Tuesday, March 19, 2019

Counting Pebbles in the Olympia-Age Sediment

A recent shallow landslide on a steep Whidey Island bluff had stripped off all the vegetation and top soil from the slope providing a good exposure of the underlying geology units.  


Most of the bluff at this slide site is underlain by non glacial sediments that were deposited prior to the last glacial period. The non glacial sediments consist of alluvial sediments with layers of silt, sand and gravel as well as peat - the peat being a strong indicator of a non glacial environment. The non glacial sediments are likely Olympia-age (60,000 years to 20,000 years). The sediments are very compact and hard due to having been compressed by approximately 4,000 feet of ice during the last glacial period. As such the sediments can hold a very steep slope for long periods of time. The hard freeze and then rapid snow melt in February played a role in being final trigger for this slide. 

Near the base of the slope I observed a sand and gravel layer. Even though this unit has been compacted by the over riding glacial ice as well as an unknown thickness of sediment before the ice arrival, the unit lacks silt and clay and thus I was able to easily collect some sand and gravel. 


The most dominant pebbles in the gravel were irregular lumps of quartzite.
  

The conglomerate in the base of the Chuckanut Formation some 20 miles northeast of this site is full of similar pebbles.

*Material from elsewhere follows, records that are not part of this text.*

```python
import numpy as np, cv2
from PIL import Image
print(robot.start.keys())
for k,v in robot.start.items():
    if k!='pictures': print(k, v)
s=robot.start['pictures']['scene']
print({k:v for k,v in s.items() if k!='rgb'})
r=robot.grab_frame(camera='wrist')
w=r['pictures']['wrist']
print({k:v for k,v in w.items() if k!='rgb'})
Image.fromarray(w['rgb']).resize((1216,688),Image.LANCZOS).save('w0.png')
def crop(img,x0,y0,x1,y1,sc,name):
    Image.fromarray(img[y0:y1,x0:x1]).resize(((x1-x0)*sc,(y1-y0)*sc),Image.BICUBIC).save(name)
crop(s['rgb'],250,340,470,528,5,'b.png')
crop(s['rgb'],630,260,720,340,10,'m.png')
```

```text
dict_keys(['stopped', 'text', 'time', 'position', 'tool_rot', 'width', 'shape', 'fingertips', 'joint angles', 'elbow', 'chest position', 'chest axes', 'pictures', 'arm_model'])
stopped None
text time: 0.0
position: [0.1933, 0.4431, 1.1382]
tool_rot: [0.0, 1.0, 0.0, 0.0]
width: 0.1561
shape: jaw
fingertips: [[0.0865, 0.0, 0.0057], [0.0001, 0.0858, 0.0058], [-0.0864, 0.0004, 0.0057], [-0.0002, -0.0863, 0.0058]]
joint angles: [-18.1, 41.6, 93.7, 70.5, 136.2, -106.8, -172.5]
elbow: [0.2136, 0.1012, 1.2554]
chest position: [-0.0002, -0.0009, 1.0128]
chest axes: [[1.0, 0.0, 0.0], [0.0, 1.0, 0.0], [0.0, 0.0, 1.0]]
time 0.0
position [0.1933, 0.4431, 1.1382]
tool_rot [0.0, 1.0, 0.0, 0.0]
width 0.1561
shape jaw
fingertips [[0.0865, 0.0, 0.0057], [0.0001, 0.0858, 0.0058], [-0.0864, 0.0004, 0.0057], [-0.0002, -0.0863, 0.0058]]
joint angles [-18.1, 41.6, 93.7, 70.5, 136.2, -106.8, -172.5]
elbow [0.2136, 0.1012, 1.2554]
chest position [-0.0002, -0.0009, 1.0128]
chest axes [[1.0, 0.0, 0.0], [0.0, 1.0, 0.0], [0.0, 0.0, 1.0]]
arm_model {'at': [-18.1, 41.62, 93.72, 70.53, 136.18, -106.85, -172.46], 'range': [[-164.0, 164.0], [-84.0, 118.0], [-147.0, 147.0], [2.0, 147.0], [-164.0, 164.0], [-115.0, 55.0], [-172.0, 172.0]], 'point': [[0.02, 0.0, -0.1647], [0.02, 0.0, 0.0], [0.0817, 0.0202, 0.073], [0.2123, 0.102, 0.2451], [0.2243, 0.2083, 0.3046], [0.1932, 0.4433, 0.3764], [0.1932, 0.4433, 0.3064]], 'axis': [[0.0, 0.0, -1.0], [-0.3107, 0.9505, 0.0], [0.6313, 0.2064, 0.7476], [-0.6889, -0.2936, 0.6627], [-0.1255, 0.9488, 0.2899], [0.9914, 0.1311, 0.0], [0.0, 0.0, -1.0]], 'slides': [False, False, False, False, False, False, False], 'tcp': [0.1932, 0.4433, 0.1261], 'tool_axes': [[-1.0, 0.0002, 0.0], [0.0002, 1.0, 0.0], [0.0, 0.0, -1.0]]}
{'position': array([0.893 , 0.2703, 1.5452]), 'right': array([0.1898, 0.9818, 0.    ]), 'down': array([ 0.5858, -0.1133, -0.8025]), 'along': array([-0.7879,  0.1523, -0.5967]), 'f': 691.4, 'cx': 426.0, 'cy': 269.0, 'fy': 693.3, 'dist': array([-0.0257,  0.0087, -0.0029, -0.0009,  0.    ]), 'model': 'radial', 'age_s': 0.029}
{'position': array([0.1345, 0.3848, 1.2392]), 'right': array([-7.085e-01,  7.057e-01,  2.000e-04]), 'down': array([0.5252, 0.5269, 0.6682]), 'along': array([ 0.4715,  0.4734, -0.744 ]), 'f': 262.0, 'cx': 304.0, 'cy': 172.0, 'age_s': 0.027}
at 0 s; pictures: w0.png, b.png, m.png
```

The quartzite pebbles in the base of the Chuckanut are derived from weathered Darrington Phyllite. The rivers that deposited the Chuckanut eroded weathered phyllite and concentrated the hard resistant quatzite into gravel deposits which became the basal conglomerate of the Chuckanut Formation approximately 54 million years ago.

The pebbles in the Olympia-age sediments can be viewed as geologic history repeating itself. A river system eroded the Darrington Phyllite and carried these hard resistant pebbles westward. There would have been no Skagit Bay between what is now Whidbey Island and the Skagit River. The Skagit River likely extended well to the west before the last glacial period removed much of the large alluvial plain that would have extended out from the Cascades to the west.     

2 comments:

Keith Kemplin said...

Is there a place where I can see the Chuckanut basal conglomerate?

Dan McShane said...

The best spot I have seen is in a drainage above Cain and Reed Lake, but most areas in the lower sections of the Chuckanut over the metamorphic rocks of the Northwest Cascades will be rick in quartz pebbles. The same is true of the Huntington Foramation on Sumas Mountain. Quartz pebbles in the lower units in the Nanaimo Group may also look similar but also have a more continental signature.